FIG. 2 is a sectional view of a main part of another embodiment.

FIG. 3 is a schematic explanatory view of a quartz tube for wafer heat treatment.

FIG. 4 is a sectional view of a main part of one embodiment of a conventional temperature detecting element.

FIG. 5 is a diagram showing a result of furnace temperature control using a conventional temperature detecting element.

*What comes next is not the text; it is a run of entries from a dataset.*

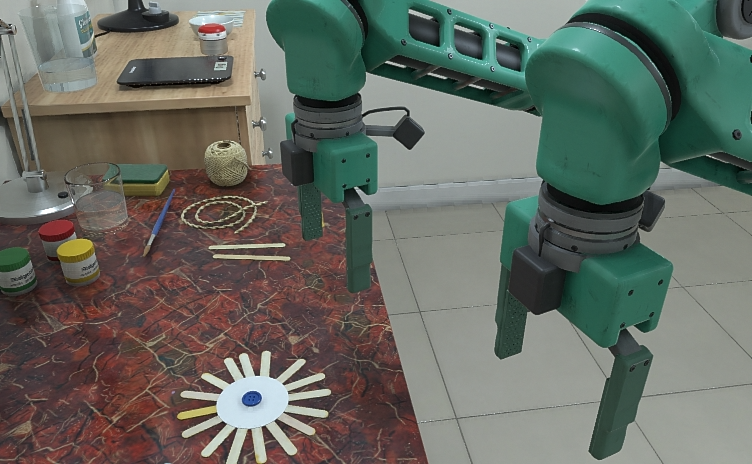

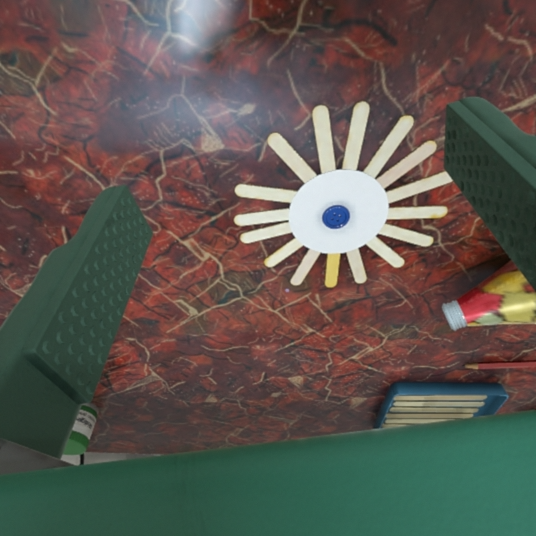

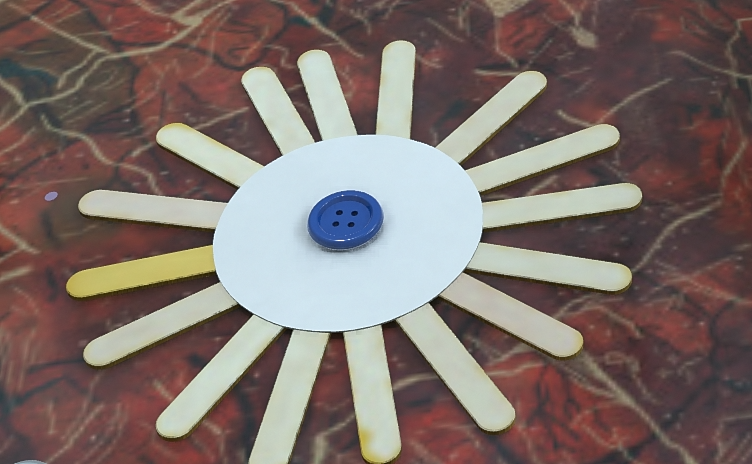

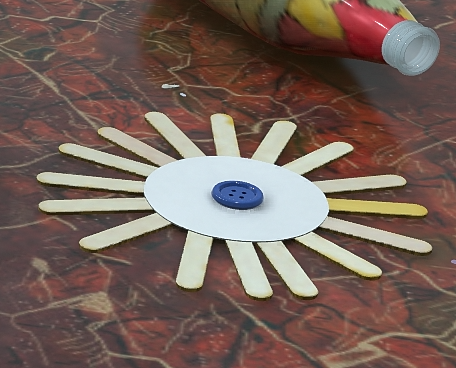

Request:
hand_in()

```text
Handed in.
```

FIG. 6 is a diagram showing a result of furnace temperature control using the temperature detecting element of the present invention.

[Explanation of symbols]

 DESCRIPTION OF SYMBOLS 1 ... Temperature-sensitive part 2 ... Quartz tube 3 ... Silicon wafer strip 4 ... High temperature adhesive 5 ... Temperature detection element 6 ... Cylindrical ceramic 7 ... Metal wire of thermocouple 10 ... Wafer 11 ... Wafer boat 12 ... Quartz tube

 ──────────────────────────────────────────────────続 き Continued on the front page (72) Inventor Satoshi Oka 3-20-8 Narita Nishi, Suginami-ku, Tokyo Inside Okura Electric Co., Ltd. (72) Inventor Hirohiro Yaguchi 3-20-8 Narita Nishi, Suginami-ku, Tokyo No. Okura Electric Co., Ltd. F-term (reference) 2F056 DA04 DA07 DA09

Claims (4)

[Claims] 1. A temperature detecting element for holding a temperature-sensitive part of a temperature sensor in a furnace, wherein a small piece of a substance having a thermal characteristic close to that of an object to be heat-treated in the furnace is brought into contact with the temperature-sensitive part. 2. The temperature detecting element according to claim 1, wherein the object to be heat-treated is a semiconductor processed product, and the small piece is a small semiconductor piece of the processed product. 3. The temperature detecting element according to claim 1, wherein
A temperature detecting element, wherein the temperature-sensitive part is arranged in a quartz tube arranged close to an object to be heat-treated, and the small piece is attached to the temperature-sensitive part with an adhesive. 4. The temperature detecting element according to claim 3, wherein a cylindrical ceramic having the temperature-sensitive portion adhered to the inside is used as the small piece, and the cylindrical ceramic is arranged on the quartz tube.